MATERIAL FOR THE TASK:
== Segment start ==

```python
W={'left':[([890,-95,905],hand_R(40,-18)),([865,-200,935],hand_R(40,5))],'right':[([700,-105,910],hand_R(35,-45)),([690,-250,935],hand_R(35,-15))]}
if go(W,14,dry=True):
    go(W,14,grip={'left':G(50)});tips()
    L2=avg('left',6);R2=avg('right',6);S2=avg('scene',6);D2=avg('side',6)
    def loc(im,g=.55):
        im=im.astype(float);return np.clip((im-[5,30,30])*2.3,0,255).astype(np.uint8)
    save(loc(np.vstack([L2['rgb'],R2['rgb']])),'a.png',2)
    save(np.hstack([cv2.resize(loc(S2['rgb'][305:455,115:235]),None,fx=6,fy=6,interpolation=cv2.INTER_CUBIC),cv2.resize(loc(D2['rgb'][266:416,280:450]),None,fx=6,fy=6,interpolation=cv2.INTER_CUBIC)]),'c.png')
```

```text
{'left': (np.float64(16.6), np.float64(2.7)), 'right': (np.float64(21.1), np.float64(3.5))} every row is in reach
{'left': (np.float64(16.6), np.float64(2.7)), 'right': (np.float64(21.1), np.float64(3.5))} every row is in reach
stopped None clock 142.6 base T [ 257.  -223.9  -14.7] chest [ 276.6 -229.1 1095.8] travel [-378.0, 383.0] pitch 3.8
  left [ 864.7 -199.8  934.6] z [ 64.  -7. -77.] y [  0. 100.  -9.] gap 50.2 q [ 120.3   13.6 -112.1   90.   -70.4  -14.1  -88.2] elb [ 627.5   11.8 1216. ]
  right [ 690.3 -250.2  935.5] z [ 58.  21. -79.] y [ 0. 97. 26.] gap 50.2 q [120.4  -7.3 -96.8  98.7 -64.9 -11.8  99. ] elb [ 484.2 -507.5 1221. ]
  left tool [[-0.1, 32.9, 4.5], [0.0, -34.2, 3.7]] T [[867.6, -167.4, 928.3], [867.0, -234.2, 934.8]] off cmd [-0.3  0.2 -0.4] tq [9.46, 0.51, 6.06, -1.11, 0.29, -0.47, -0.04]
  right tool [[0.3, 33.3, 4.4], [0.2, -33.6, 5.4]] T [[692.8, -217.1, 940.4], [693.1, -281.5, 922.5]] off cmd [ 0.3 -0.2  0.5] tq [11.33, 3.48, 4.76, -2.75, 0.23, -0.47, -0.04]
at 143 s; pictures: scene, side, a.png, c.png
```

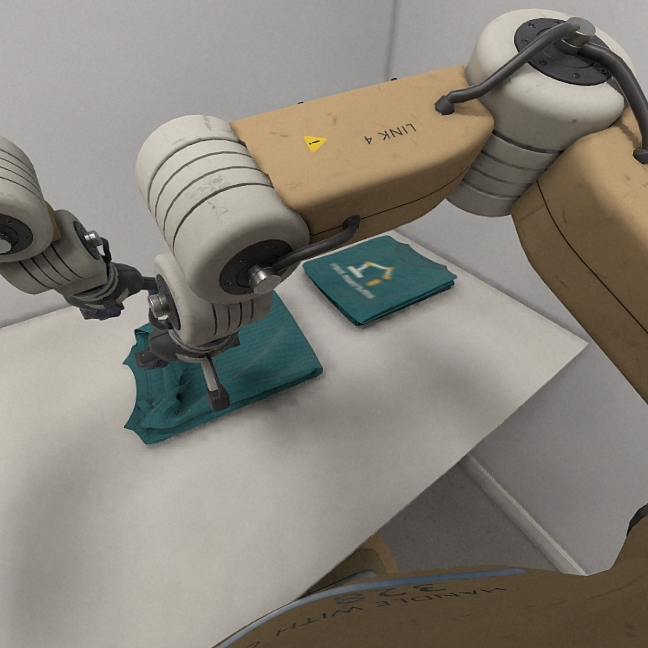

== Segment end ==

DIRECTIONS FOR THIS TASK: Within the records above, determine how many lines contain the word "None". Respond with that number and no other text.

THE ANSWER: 2